Диму клонило в сон, и даже перенесенное потрясение не помогло удержаться на поверхности реальности. Под гул двигателя и какую-то южную мелодию он провалился в сон. Ему снился отец. Живой отец. Он сидел на скамейке за домом, который так ревностно охраняли его сестры. Он курил… и плакал. От этого Диме стало не по себе. Он развернулся и хотел уйти, когда отец произнес:
– Зря я приехал.
Дима подошел к скамейке и присел рядом.
– Почему? – спросил он, хотя знал, что отец слышал ночной разговор.
– Сынок, я просто очень долго отсутствовал.
– И что? – На мгновение ему стало стыдно. Несмотря на то что там, в кухне, ночью он говорил злые, плохие вещи, он считал, что отец приехал не зря. – Все мы где-то долго отсутствуем.
Отец улыбнулся.
– Да, сынок, только причины на то у нас у всех разные. Да и родня у некоторых из нас не все готова прощать.
– Батя, плюнь. Тут все дело в доме.
– Я знаю, сынок.

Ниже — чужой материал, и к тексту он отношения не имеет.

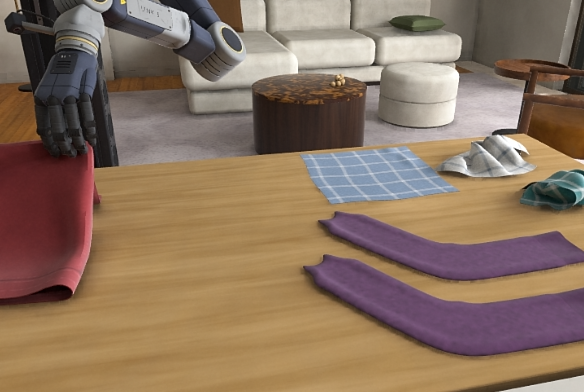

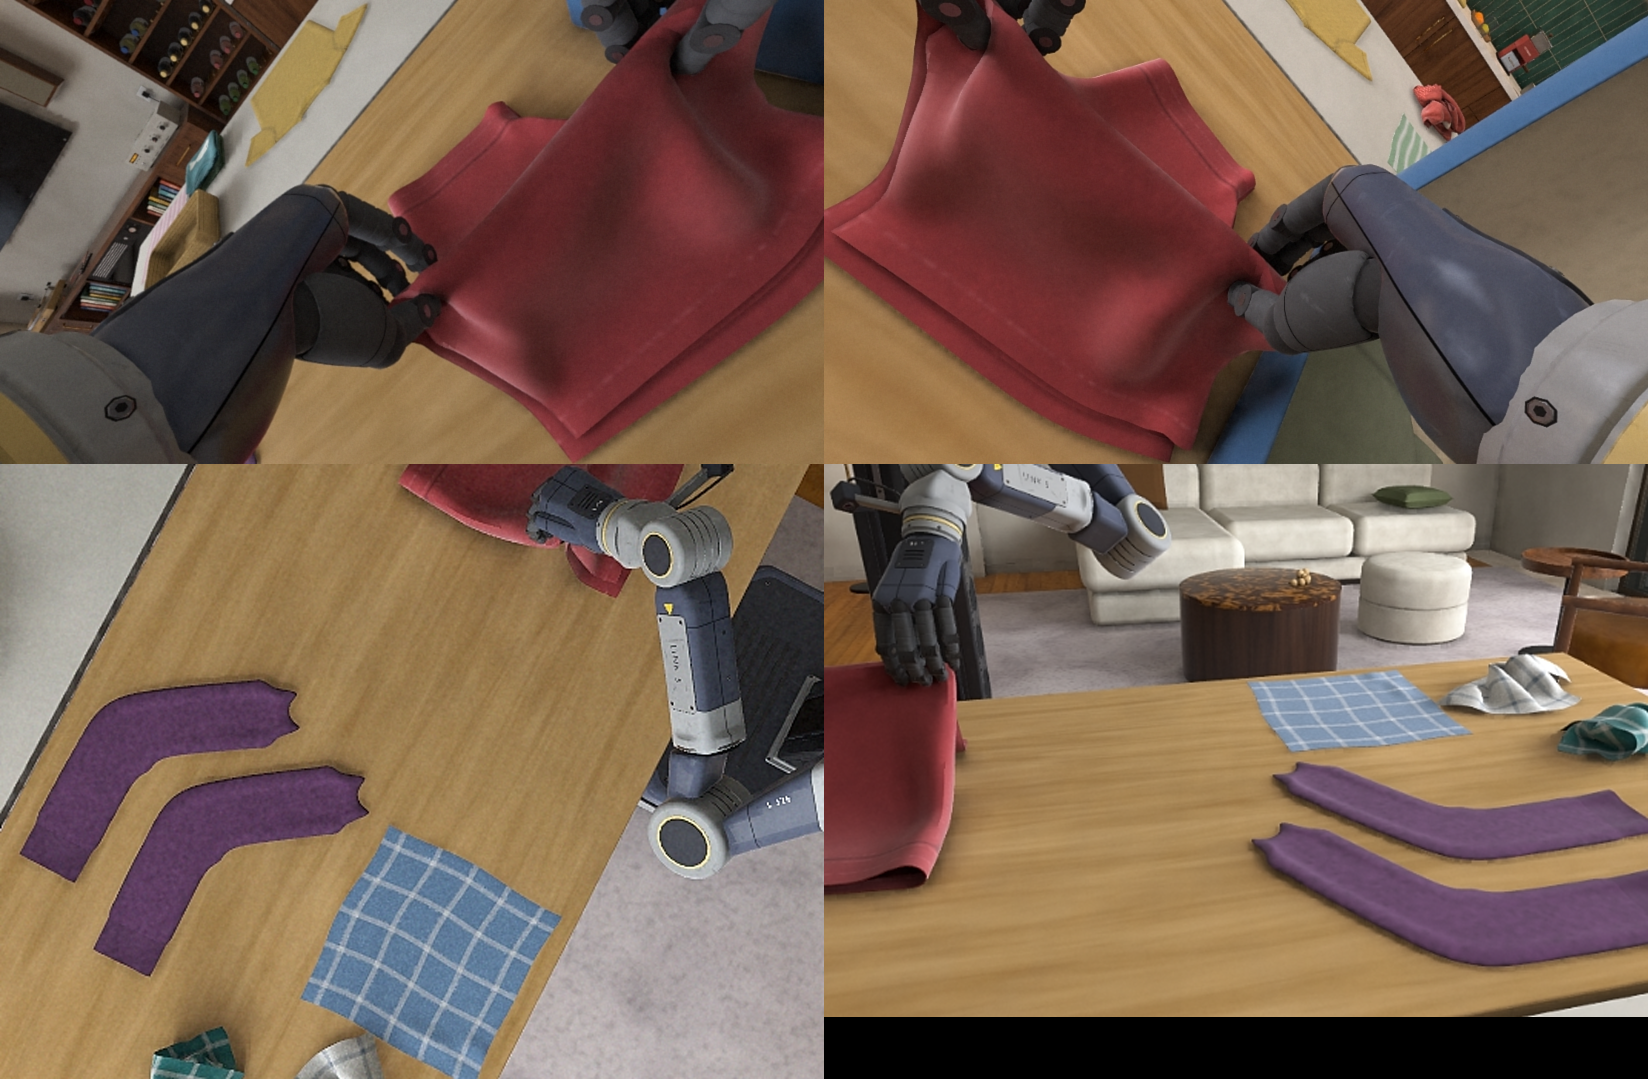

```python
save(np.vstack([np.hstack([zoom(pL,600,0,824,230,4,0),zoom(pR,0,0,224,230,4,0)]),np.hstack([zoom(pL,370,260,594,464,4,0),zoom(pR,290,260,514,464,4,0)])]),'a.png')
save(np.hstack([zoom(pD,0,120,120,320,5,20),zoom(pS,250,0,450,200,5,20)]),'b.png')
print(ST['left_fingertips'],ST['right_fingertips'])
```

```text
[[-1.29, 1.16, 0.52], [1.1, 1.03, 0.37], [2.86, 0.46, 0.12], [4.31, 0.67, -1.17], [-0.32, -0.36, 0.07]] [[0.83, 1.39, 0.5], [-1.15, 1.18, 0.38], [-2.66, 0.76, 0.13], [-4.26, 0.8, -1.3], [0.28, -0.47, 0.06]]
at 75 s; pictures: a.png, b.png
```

Но мне ведь ничего не надо.
– Беда в том, что знаем об этом только ты и я.
– И я, – услышали они голос Иры.
Ирина подошла и села по другую сторону от отца.
– Ну что, батя, поедем отсюда?
Отец вытер слезы, улыбнулся и кивнул:
– Да, и подальше.
– Подальше от этих упырей, – произнес Дима и проснулся.

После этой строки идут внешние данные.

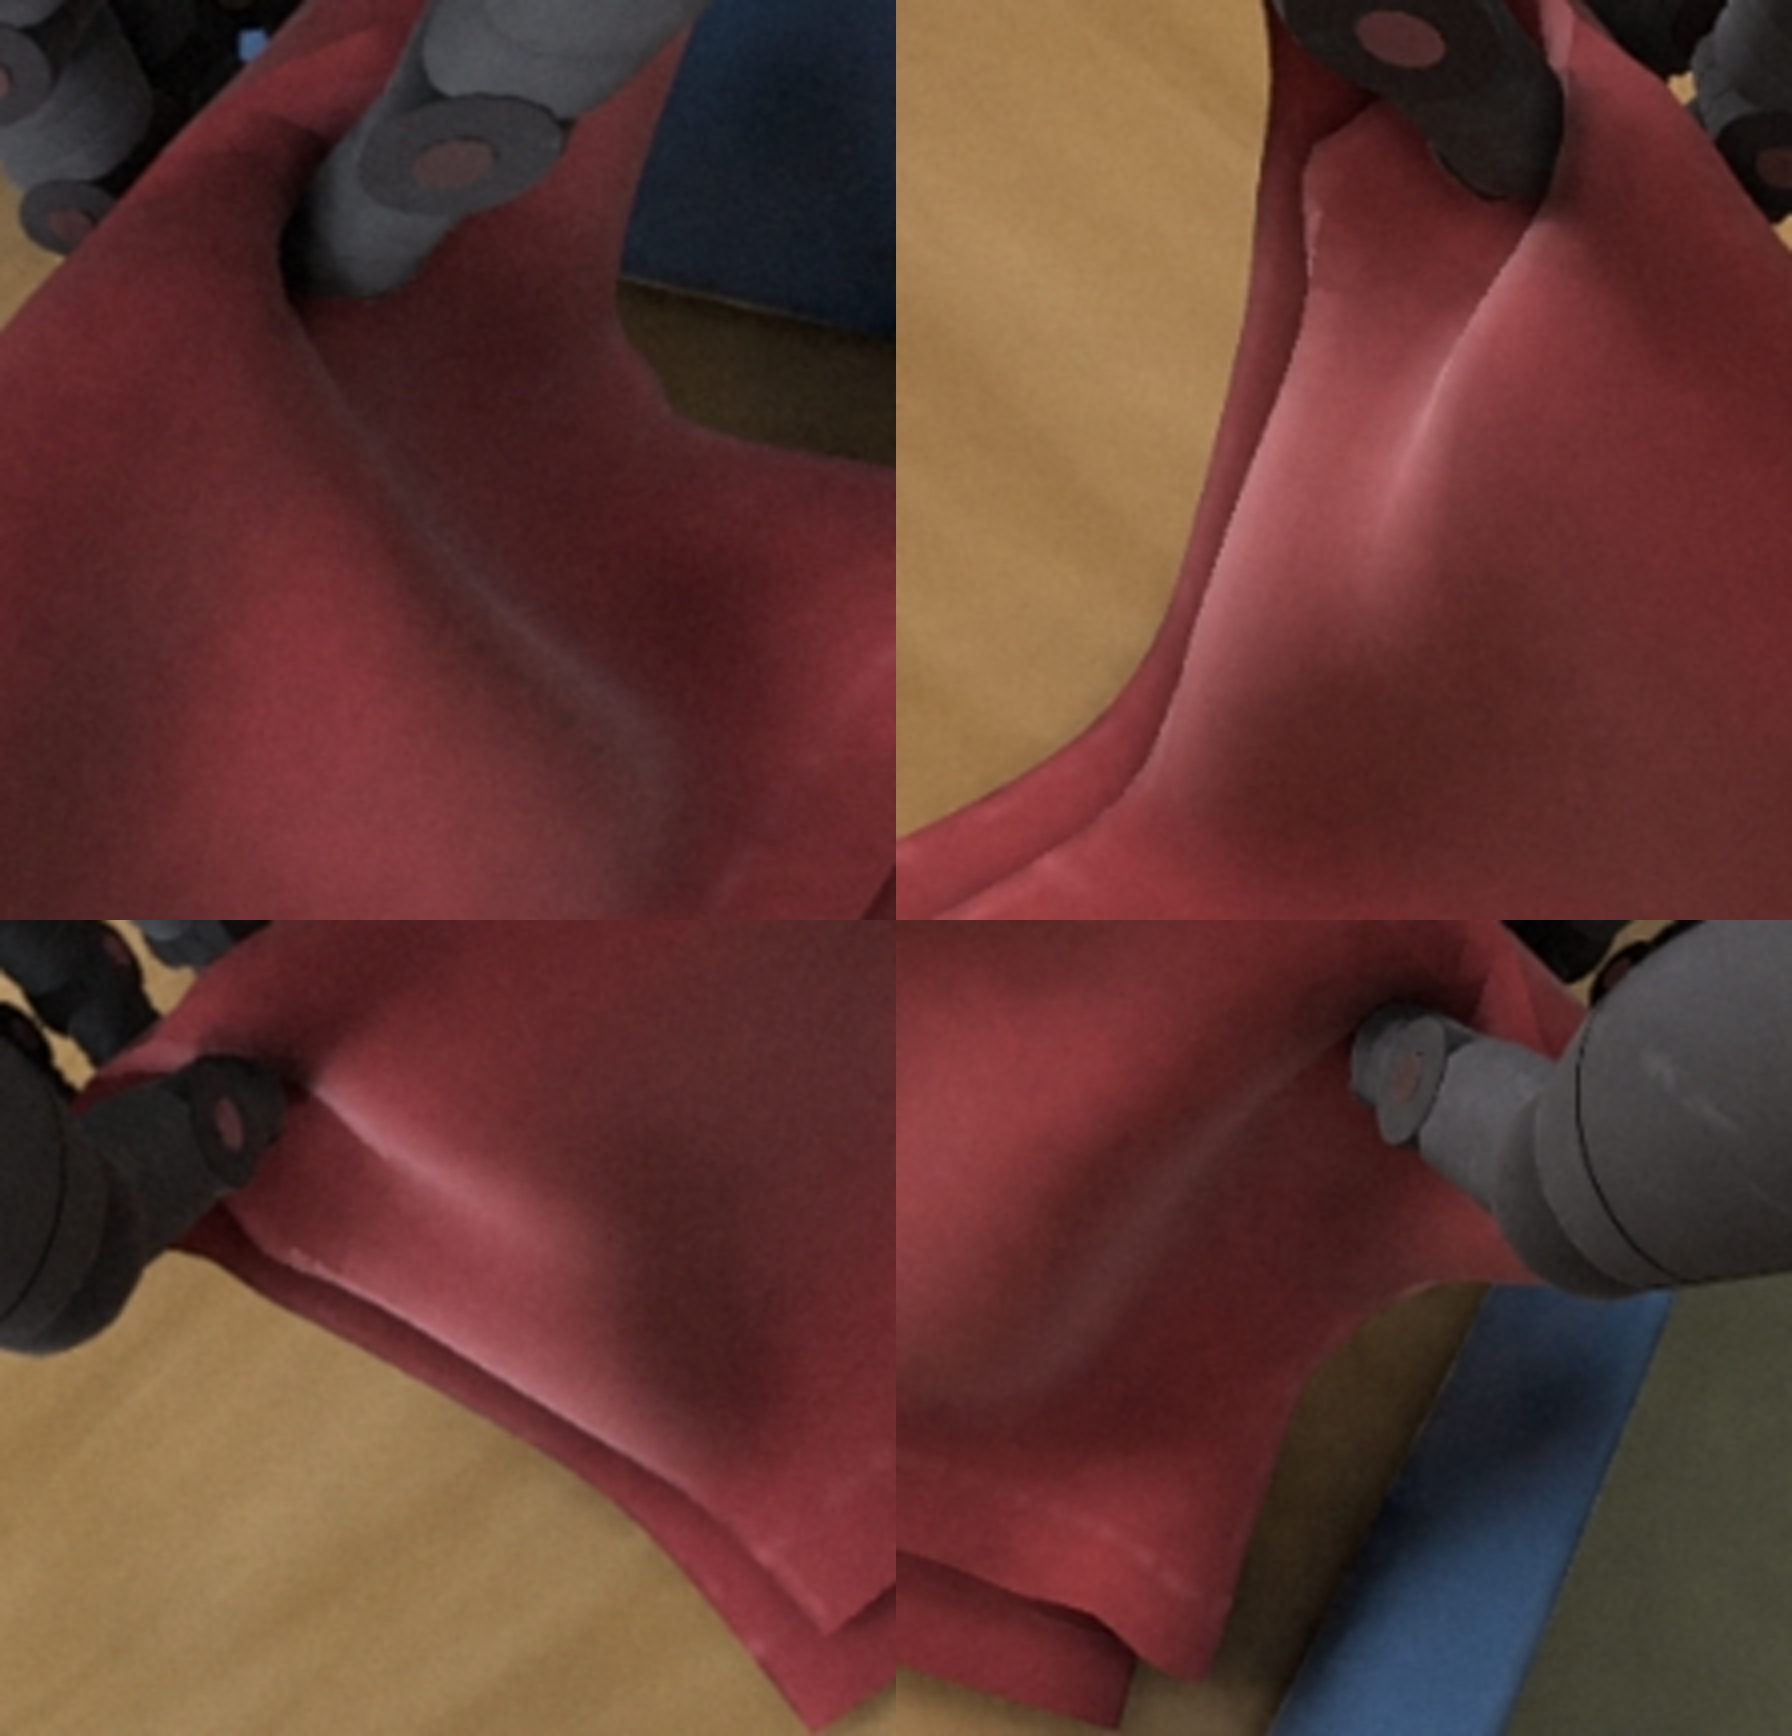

«Газель» надрывалась, радио пыталось перекричать изможденный двигатель. Дима отвернулся к окну. Горизонт посветлел, предвещая скорое наступление нового дня. Дима вспомнил сон и поморщился. Сон был ни чем иным, как воспоминанием о последнем приезде отца. Ирина и тогда поддержала его. Как оказалось, его отца поддержала только она. Дмитрий же попытался сыграть за обе команды, причем в одной игре.

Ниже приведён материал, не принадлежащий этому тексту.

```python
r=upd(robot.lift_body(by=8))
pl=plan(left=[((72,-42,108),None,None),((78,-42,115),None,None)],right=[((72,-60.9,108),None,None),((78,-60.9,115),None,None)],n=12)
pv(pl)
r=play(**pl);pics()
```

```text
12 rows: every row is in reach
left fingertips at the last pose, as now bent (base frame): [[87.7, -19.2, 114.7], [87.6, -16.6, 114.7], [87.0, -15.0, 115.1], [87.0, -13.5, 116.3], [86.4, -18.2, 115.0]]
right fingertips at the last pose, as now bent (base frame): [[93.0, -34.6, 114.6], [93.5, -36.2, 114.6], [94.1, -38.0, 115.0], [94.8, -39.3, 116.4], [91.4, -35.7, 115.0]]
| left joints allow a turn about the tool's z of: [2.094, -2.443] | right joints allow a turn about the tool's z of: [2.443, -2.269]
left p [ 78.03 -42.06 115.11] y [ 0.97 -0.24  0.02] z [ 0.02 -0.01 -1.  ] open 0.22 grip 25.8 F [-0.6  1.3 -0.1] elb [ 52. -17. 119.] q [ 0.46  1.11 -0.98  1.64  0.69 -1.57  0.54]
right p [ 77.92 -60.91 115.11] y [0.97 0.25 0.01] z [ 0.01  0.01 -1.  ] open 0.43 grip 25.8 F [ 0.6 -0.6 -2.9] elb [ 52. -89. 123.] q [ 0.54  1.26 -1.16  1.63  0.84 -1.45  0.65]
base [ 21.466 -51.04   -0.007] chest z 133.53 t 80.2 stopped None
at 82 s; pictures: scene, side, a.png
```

Он тогда попытался оправдать и себя, и теток. Мол, он сгоряча наговорил лишнего, а тетки защищали наследство. Как заметил классик, москвичей испортил квартирный вопрос. И хотя тетки его не москвички, квартирный вопрос их интересовал самым непосредственным образом. Они не хотели ни с кем делиться. И тогда это могло оправдать их агрессию. Тогда, да. Но после смерти отца агрессия никуда не делась, разве что притупилась слегка и стала напоминать безразличие. Когда Дима сказал им о смерти отца, они повели себя сдержанно, и лишь поэтому он ничего не понял. Но когда он попросил их помочь, все стало ясно.